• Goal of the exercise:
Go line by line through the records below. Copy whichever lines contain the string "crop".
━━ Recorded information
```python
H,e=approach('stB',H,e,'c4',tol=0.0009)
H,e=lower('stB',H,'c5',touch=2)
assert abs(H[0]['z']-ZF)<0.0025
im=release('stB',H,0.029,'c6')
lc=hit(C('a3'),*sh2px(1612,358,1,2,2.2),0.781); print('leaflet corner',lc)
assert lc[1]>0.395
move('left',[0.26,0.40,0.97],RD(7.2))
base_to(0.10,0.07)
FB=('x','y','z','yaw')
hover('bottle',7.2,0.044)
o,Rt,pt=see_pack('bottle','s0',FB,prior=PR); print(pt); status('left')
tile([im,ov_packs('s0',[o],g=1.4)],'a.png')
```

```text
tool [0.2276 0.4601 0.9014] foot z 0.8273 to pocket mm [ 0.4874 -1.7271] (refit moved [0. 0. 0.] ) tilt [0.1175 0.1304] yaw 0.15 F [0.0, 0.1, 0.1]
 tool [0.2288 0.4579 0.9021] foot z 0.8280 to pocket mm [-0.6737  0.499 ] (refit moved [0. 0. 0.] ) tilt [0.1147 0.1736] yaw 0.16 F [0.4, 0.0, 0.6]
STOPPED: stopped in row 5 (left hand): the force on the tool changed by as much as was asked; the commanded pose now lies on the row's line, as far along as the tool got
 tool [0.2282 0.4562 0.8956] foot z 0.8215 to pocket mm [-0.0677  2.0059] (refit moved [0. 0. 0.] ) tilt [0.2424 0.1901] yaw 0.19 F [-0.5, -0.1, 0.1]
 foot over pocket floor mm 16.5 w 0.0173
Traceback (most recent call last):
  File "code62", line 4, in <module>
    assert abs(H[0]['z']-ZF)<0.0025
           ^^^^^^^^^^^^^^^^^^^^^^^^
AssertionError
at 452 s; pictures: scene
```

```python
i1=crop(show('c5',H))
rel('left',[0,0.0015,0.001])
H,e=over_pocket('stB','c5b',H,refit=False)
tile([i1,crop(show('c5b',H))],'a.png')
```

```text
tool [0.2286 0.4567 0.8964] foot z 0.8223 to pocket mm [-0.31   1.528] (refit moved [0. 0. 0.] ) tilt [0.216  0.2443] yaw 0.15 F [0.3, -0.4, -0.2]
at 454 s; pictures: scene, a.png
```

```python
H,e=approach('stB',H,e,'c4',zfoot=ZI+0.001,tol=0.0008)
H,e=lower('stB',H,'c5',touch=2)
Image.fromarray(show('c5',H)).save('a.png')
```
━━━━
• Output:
i1=crop(show('c5',H))
tile([i1,crop(show('c5b',H))],'a.png')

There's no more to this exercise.